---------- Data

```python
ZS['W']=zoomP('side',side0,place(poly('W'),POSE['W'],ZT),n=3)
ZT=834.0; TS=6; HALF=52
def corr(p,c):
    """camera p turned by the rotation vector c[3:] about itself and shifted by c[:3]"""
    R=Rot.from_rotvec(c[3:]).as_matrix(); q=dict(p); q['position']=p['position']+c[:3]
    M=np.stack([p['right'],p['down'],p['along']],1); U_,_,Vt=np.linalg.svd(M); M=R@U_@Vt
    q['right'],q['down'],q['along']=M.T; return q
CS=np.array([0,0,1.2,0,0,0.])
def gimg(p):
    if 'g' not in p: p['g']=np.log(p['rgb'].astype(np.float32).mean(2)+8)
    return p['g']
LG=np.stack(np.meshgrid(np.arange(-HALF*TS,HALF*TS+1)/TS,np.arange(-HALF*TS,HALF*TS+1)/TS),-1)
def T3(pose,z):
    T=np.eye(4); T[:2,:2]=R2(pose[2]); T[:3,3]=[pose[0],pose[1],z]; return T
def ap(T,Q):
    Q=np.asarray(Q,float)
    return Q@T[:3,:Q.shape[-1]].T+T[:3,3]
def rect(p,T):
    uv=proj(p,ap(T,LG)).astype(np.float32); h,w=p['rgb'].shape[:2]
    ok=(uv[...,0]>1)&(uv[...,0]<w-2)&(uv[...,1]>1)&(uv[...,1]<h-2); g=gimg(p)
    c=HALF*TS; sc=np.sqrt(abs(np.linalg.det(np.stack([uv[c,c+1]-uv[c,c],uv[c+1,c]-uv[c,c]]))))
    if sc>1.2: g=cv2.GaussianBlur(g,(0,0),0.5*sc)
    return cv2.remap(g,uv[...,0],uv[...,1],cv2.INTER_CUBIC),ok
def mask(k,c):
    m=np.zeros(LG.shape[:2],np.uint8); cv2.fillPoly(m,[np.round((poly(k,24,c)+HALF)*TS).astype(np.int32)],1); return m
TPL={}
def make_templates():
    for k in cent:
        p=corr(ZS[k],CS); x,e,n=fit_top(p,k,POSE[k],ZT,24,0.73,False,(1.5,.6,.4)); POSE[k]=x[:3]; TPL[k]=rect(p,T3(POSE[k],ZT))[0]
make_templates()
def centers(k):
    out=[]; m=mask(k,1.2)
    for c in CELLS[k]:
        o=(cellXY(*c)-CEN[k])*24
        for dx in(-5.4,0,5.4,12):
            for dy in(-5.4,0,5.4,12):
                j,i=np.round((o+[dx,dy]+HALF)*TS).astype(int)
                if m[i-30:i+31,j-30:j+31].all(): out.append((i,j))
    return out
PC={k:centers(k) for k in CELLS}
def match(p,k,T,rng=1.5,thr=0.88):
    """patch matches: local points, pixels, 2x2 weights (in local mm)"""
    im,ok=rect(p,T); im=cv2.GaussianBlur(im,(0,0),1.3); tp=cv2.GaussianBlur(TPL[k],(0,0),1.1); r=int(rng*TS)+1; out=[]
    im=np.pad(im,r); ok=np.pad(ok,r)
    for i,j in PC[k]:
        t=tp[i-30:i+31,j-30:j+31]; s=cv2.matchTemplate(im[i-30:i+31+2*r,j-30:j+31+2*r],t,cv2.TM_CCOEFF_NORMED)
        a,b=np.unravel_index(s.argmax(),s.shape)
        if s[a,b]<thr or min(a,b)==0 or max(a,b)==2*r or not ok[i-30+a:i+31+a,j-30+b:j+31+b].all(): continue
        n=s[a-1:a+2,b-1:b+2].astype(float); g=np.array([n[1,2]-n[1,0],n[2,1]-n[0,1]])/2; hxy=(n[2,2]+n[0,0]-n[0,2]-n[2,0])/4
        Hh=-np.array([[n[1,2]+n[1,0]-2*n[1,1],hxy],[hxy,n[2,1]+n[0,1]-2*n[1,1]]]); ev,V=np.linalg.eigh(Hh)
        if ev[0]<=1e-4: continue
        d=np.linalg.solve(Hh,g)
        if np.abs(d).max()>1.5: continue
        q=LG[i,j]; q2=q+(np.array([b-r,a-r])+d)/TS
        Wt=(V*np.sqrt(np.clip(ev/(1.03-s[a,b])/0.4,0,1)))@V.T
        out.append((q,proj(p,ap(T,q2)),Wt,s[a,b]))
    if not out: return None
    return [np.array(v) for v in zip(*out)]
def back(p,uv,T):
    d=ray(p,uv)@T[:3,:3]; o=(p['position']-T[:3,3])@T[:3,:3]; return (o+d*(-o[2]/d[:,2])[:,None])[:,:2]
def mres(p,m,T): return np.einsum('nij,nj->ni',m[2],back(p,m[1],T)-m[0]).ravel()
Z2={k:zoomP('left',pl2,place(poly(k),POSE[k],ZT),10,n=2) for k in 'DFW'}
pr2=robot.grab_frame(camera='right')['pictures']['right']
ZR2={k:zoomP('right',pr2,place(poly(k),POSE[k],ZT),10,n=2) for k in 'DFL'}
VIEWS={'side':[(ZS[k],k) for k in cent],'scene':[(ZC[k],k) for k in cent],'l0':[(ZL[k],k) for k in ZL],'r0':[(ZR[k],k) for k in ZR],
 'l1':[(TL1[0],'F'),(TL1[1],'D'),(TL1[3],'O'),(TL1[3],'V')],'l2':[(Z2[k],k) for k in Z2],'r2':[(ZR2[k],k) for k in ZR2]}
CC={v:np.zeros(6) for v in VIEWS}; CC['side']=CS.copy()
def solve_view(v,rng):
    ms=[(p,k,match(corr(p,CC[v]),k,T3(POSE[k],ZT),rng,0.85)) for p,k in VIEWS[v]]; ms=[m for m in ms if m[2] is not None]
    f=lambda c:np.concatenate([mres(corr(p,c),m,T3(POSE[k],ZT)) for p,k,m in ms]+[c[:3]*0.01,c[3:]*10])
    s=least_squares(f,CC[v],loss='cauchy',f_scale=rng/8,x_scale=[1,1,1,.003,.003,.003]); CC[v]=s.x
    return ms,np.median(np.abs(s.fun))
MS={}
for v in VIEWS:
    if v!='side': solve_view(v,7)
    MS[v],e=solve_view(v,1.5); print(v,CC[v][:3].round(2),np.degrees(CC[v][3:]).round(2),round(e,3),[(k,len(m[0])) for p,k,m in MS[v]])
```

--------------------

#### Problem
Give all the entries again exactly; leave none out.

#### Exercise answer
```python
ZS['W']=zoomP('side',side0,place(poly('W'),POSE['W'],ZT),n=3)
ZT=834.0; TS=6; HALF=52
def corr(p,c):
    """camera p turned by the rotation vector c[3:] about itself and shifted by c[:3]"""
    R=Rot.from_rotvec(c[3:]).as_matrix(); q=dict(p); q['position']=p['position']+c[:3]
    M=np.stack([p['right'],p['down'],p['along']],1); U_,_,Vt=np.linalg.svd(M); M=R@U_@Vt
    q['right'],q['down'],q['along']=M.T; return q
CS=np.array([0,0,1.2,0,0,0.])
def gimg(p):
    if 'g' not in p: p['g']=np.log(p['rgb'].astype(np.float32).mean(2)+8)
    return p['g']
LG=np.stack(np.meshgrid(np.arange(-HALF*TS,HALF*TS+1)/TS,np.arange(-HALF*TS,HALF*TS+1)/TS),-1)
def T3(pose,z):
    T=np.eye(4); T[:2,:2]=R2(pose[2]); T[:3,3]=[pose[0],pose[1],z]; return T
def ap(T,Q):
    Q=np.asarray(Q,float)
    return Q@T[:3,:Q.shape[-1]].T+T[:3,3]
def rect(p,T):
    uv=proj(p,ap(T,LG)).astype(np.float32); h,w=p['rgb'].shape[:2]
    ok=(uv[...,0]>1)&(uv[...,0]<w-2)&(uv[...,1]>1)&(uv[...,1]<h-2); g=gimg(p)
    c=HALF*TS; sc=np.sqrt(abs(np.linalg.det(np.stack([uv[c,c+1]-uv[c,c],uv[c+1,c]-uv[c,c]]))))
    if sc>1.2: g=cv2.GaussianBlur(g,(0,0),0.5*sc)
    return cv2.remap(g,uv[...,0],uv[...,1],cv2.INTER_CUBIC),ok
def mask(k,c):
    m=np.zeros(LG.shape[:2],np.uint8); cv2.fillPoly(m,[np.round((poly(k,24,c)+HALF)*TS).astype(np.int32)],1); return m
TPL={}
def make_templates():
    for k in cent:
        p=corr(ZS[k],CS); x,e,n=fit_top(p,k,POSE[k],ZT,24,0.73,False,(1.5,.6,.4)); POSE[k]=x[:3]; TPL[k]=rect(p,T3(POSE[k],ZT))[0]
make_templates()
def centers(k):
    out=[]; m=mask(k,1.2)
    for c in CELLS[k]:
        o=(cellXY(*c)-CEN[k])*24
        for dx in(-5.4,0,5.4,12):
            for dy in(-5.4,0,5.4,12):
                j,i=np.round((o+[dx,dy]+HALF)*TS).astype(int)
                if m[i-30:i+31,j-30:j+31].all(): out.append((i,j))
    return out
PC={k:centers(k) for k in CELLS}
def match(p,k,T,rng=1.5,thr=0.88):
    """patch matches: local points, pixels, 2x2 weights (in local mm)"""
    im,ok=rect(p,T); im=cv2.GaussianBlur(im,(0,0),1.3); tp=cv2.GaussianBlur(TPL[k],(0,0),1.1); r=int(rng*TS)+1; out=[]
    im=np.pad(im,r); ok=np.pad(ok,r)
    for i,j in PC[k]:
        t=tp[i-30:i+31,j-30:j+31]; s=cv2.matchTemplate(im[i-30:i+31+2*r,j-30:j+31+2*r],t,cv2.TM_CCOEFF_NORMED)
        a,b=np.unravel_index(s.argmax(),s.shape)
        if s[a,b]<thr or min(a,b)==0 or max(a,b)==2*r or not ok[i-30+a:i+31+a,j-30+b:j+31+b].all(): continue
        n=s[a-1:a+2,b-1:b+2].astype(float); g=np.array([n[1,2]-n[1,0],n[2,1]-n[0,1]])/2; hxy=(n[2,2]+n[0,0]-n[0,2]-n[2,0])/4
        Hh=-np.array([[n[1,2]+n[1,0]-2*n[1,1],hxy],[hxy,n[2,1]+n[0,1]-2*n[1,1]]]); ev,V=np.linalg.eigh(Hh)
        if ev[0]<=1e-4: continue
        d=np.linalg.solve(Hh,g)
        if np.abs(d).max()>1.5: continue
        q=LG[i,j]; q2=q+(np.array([b-r,a-r])+d)/TS
        Wt=(V*np.sqrt(np.clip(ev/(1.03-s[a,b])/0.4,0,1)))@V.T
        out.append((q,proj(p,ap(T,q2)),Wt,s[a,b]))
    if not out: return None
    return [np.array(v) for v in zip(*out)]
def back(p,uv,T):
    d=ray(p,uv)@T[:3,:3]; o=(p['position']-T[:3,3])@T[:3,:3]; return (o+d*(-o[2]/d[:,2])[:,None])[:,:2]
def mres(p,m,T): return np.einsum('nij,nj->ni',m[2],back(p,m[1],T)-m[0]).ravel()
Z2={k:zoomP('left',pl2,place(poly(k),POSE[k],ZT),10,n=2) for k in 'DFW'}
pr2=robot.grab_frame(camera='right')['pictures']['right']
ZR2={k:zoomP('right',pr2,place(poly(k),POSE[k],ZT),10,n=2) for k in 'DFL'}
VIEWS={'side':[(ZS[k],k) for k in cent],'scene':[(ZC[k],k) for k in cent],'l0':[(ZL[k],k) for k in ZL],'r0':[(ZR[k],k) for k in ZR],
 'l1':[(TL1[0],'F'),(TL1[1],'D'),(TL1[3],'O'),(TL1[3],'V')],'l2':[(Z2[k],k) for k in Z2],'r2':[(ZR2[k],k) for k in ZR2]}
CC={v:np.zeros(6) for v in VIEWS}; CC['side']=CS.copy()
def solve_view(v,rng):
    ms=[(p,k,match(corr(p,CC[v]),k,T3(POSE[k],ZT),rng,0.85)) for p,k in VIEWS[v]]; ms=[m for m in ms if m[2] is not None]
    f=lambda c:np.concatenate([mres(corr(p,c),m,T3(POSE[k],ZT)) for p,k,m in ms]+[c[:3]*0.01,c[3:]*10])
    s=least_squares(f,CC[v],loss='cauchy',f_scale=rng/8,x_scale=[1,1,1,.003,.003,.003]); CC[v]=s.x
    return ms,np.median(np.abs(s.fun))
MS={}
for v in VIEWS:
    if v!='side': solve_view(v,7)
    MS[v],e=solve_view(v,1.5); print(v,CC[v][:3].round(2),np.degrees(CC[v][3:]).round(2),round(e,3),[(k,len(m[0])) for p,k,m in MS[v]])
```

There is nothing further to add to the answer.